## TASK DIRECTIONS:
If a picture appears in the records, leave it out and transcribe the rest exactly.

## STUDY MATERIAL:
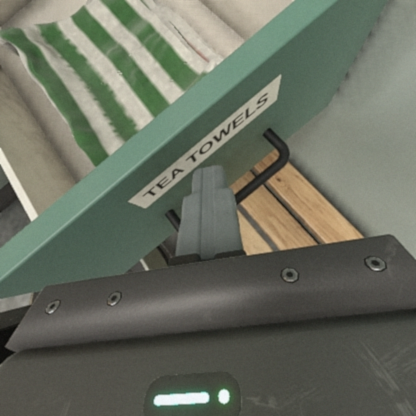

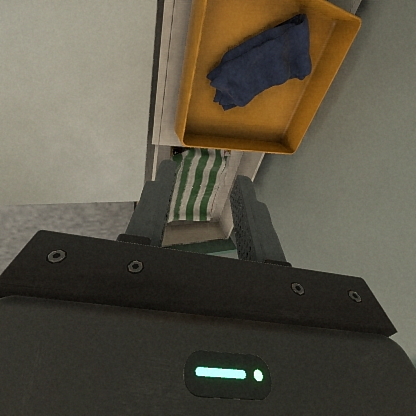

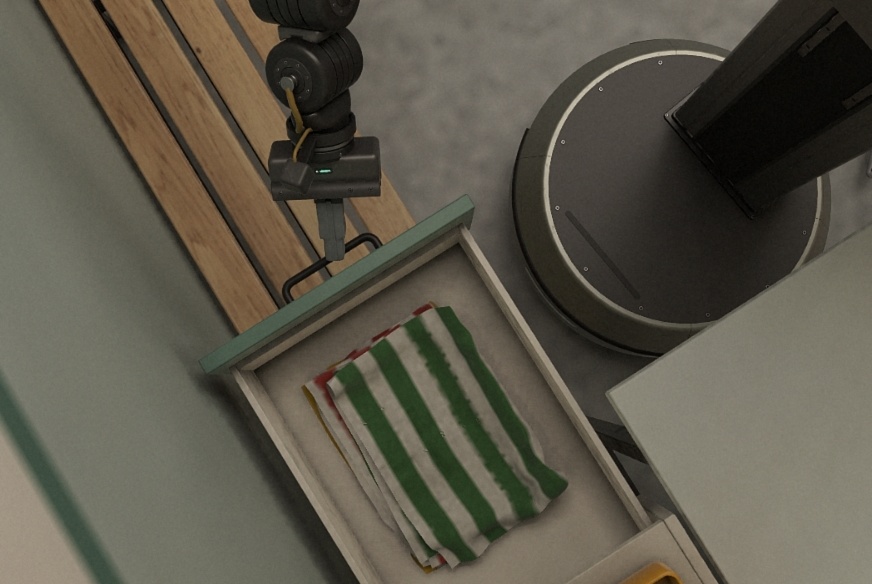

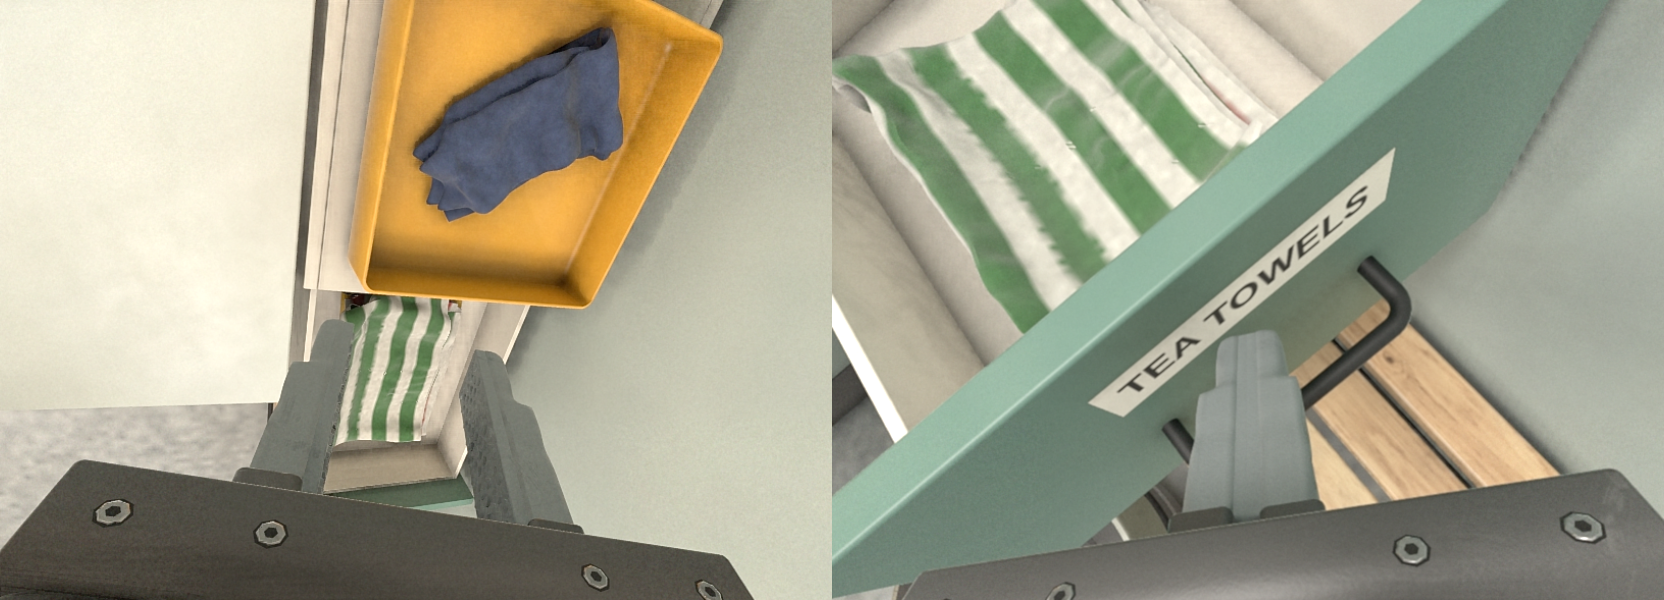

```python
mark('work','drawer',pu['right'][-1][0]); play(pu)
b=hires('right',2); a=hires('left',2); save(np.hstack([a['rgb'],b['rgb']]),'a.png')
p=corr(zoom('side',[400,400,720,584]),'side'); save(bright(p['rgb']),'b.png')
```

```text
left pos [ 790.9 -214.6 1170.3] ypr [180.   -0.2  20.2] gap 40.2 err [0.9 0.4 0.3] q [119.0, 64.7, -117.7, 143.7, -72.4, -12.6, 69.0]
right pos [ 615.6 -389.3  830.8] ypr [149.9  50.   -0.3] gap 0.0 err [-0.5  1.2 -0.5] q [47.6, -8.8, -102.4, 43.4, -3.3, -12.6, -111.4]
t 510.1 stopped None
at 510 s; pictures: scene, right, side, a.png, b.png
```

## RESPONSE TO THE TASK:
```python
mark('work','drawer',pu['right'][-1][0]); play(pu)
b=hires('right',2); a=hires('left',2); save(np.hstack([a['rgb'],b['rgb']]),'a.png')
p=corr(zoom('side',[400,400,720,584]),'side'); save(bright(p['rgb']),'b.png')
```

```text
left pos [ 790.9 -214.6 1170.3] ypr [180.   -0.2  20.2] gap 40.2 err [0.9 0.4 0.3] q [119.0, 64.7, -117.7, 143.7, -72.4, -12.6, 69.0]
right pos [ 615.6 -389.3  830.8] ypr [149.9  50.   -0.3] gap 0.0 err [-0.5  1.2 -0.5] q [47.6, -8.8, -102.4, 43.4, -3.3, -12.6, -111.4]
t 510.1 stopped None
at 510 s; pictures: scene, right, side, a.png, b.png
```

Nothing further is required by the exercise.